Release Date: 06.24.2010

Presentation Type: Abstracts

Barst RJ1, Ghofrani HA2, Morrell NW3, Hoeper MM4, Olschewski H5, Peacock AJ6, Shapiro S7, Pascoe S8, Quinn DA9.
1. Professor Emerita, Columbia University, New York, NY, USA
2. University Hospital Giessen and Marburg GmbH, Giessen, Germany
3. Addenbrookes and Papworth Hospitals, Cambridge, UK
4. Medizinische Hochschule, Hannover, Germany
5. Medical University Graz Auenbruggerplatz, Graz, Austria
6. Golden Jubilee National Hospital, Glasgow, UK
7. West Los Angeles Veterans Administration Healthcare Center, Los Angeles, CA, USA
8. Novartis Pharma AG, Basel, Switzerland
9. Novartis Pharmaceuticals, Cambridge, MA, USA

BACKGROUND: Pulmonary arterial hypertension (PAH) is a progressive condition with a poor prognosis. Platelet-derived growth factor receptor (PDGFR) signaling plays an important role in the pathobiology of this disease. We previously evaluated the use of imatinib, which inhibits PDGFR activity, in a Phase II randomized clinical trial in PAH to evaluate safety, tolerability, and dosing. That Phase II 24-week study suggested that imatinib is safe and well tolerated, and provided proof of concept for further studies evaluating its efficacy in PAH and suggested that patients on combination therapy with worse hemodynamics appeared to respond better than less impaired patients. This supports the use of agents targeting proliferative growth factor pathways in PAH. Particularly in the most severely affected but an additional study is needed to confirm these findings.

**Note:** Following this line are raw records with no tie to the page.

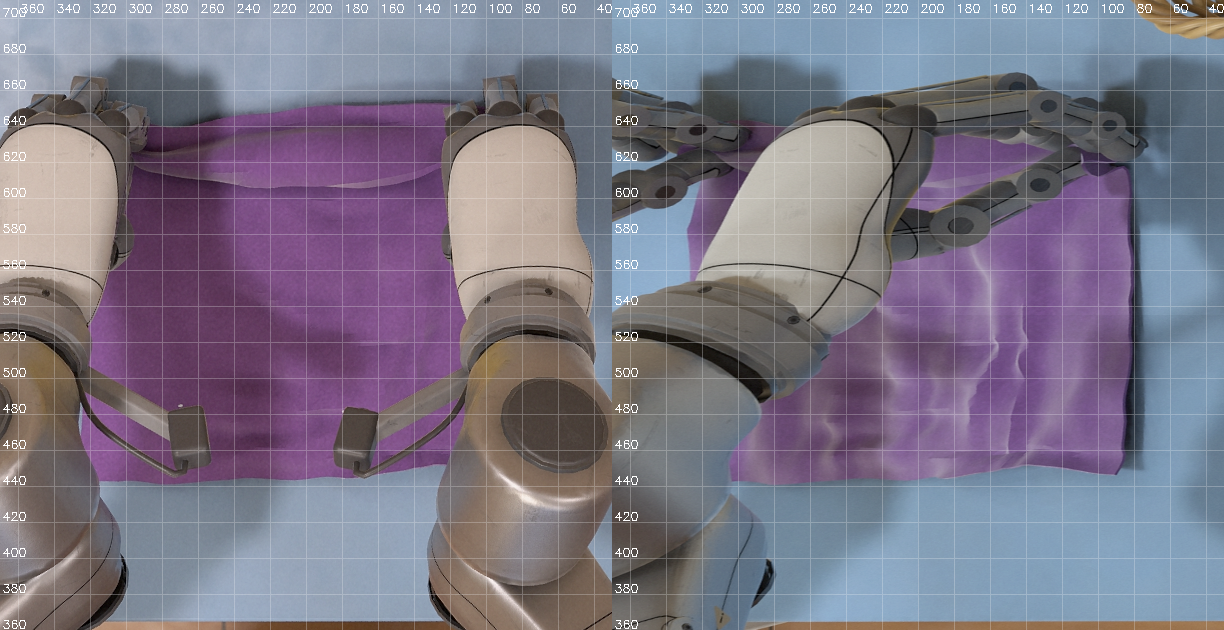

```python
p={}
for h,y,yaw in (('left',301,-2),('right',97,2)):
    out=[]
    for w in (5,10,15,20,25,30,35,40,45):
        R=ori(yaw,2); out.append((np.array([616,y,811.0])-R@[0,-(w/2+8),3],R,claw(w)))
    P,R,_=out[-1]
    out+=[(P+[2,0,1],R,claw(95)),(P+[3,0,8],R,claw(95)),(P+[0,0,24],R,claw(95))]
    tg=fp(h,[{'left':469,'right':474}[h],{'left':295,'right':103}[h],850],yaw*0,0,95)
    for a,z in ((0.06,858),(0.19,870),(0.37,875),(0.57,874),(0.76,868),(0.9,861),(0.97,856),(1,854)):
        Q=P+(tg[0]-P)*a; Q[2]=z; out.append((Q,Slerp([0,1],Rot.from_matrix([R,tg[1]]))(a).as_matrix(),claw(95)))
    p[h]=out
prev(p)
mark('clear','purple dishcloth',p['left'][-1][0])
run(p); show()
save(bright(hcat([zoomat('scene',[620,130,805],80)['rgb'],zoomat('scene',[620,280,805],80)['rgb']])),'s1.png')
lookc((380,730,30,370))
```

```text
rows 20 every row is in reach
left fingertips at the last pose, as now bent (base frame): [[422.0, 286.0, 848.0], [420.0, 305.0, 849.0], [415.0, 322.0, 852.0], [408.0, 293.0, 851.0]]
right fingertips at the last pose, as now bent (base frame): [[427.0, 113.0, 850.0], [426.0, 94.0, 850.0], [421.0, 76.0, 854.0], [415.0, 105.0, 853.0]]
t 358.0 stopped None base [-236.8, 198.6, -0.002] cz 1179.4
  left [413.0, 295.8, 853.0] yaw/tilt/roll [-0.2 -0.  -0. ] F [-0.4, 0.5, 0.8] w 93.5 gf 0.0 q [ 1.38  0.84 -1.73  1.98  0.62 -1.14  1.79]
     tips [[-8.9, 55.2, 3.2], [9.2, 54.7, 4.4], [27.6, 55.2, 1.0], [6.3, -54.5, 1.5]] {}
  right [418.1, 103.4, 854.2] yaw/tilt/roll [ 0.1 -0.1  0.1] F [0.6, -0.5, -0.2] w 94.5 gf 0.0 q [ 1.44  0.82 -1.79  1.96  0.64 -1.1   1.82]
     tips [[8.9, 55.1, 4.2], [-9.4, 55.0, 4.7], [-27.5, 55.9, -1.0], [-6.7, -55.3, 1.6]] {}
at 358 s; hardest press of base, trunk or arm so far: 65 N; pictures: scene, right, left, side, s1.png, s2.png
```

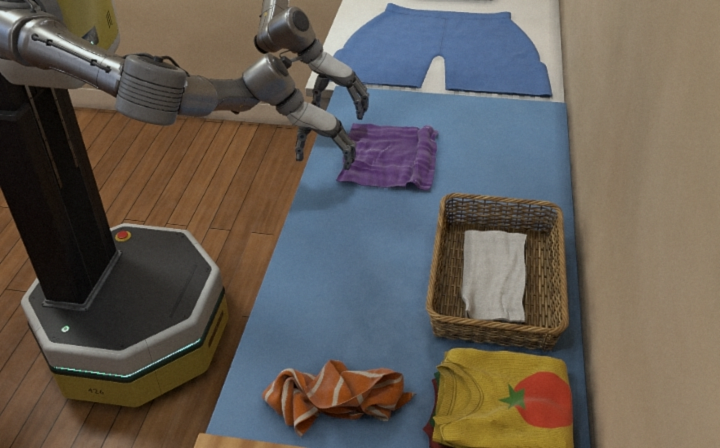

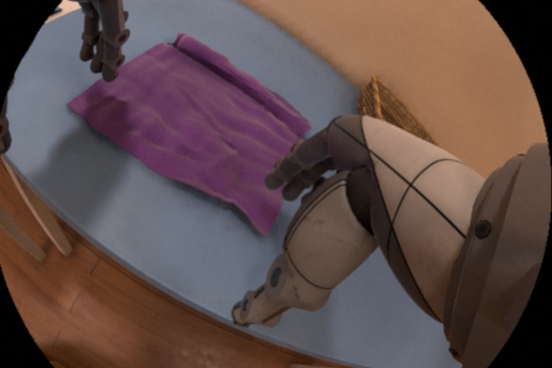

METHODS: The proposed trial will include 200 patients (males and females ≥18 years of age with a diagnosis of severe PAH, defined as symptomatic patients on ≥2 PAH therapies and PVR>1,000, are being enrolled in a Phase III 24-week, multi-center, international, double-blind, placebo-controlled randomized clinical trial evaluating oral imatinib (400 mg q.d.) as add-on therapy for severe PAH. The primary endpoint is 6MWD; secondary endpoints include: time to clinical worsening (TTCW) and hemodynamics. Exploratory endpoints include echocardiography to assess right ventricular performance as a measure of efficacy in PAH treatment. All patients will be on ≥2 PAH therapies (≥3 months); treatment for WHO Class IV subjects must include a prostacyclin analog.

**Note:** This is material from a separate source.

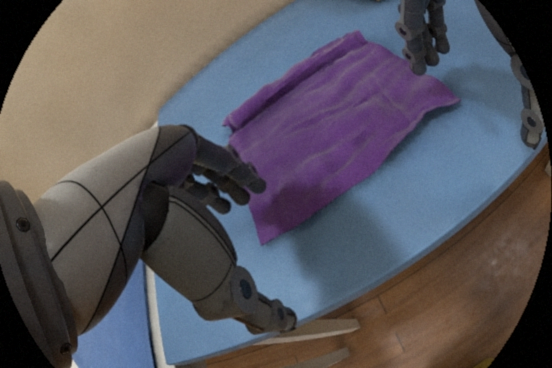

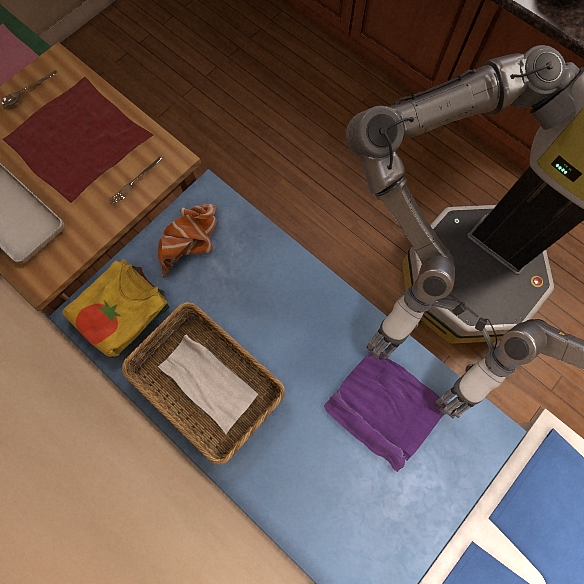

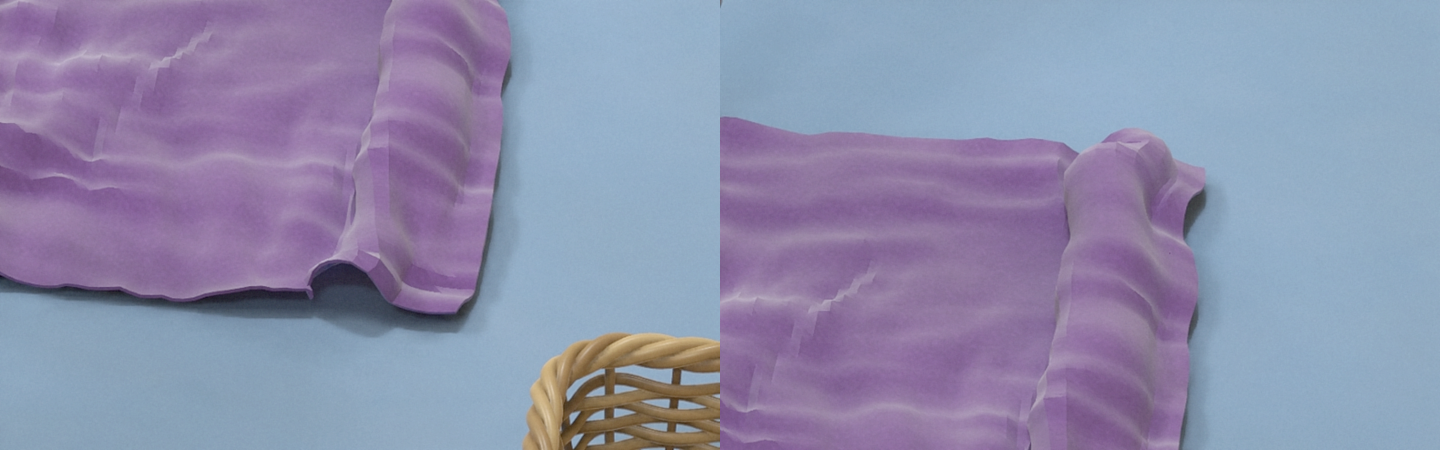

RESULTS: The data on the most severe patients was retrospective and underpowered, but suggested a clinical benefit. The results of the proposed trial will confirm these findings.

CONCLUSIONS: The Phase II data suggested that PAH patients with more severe disease may have the greatest benefit-risk ratio; a new Phase III study is focusing on this group. Use of imatinib in PAH is not recommended until definitive evidence of safety and efficacy has been demonstrated.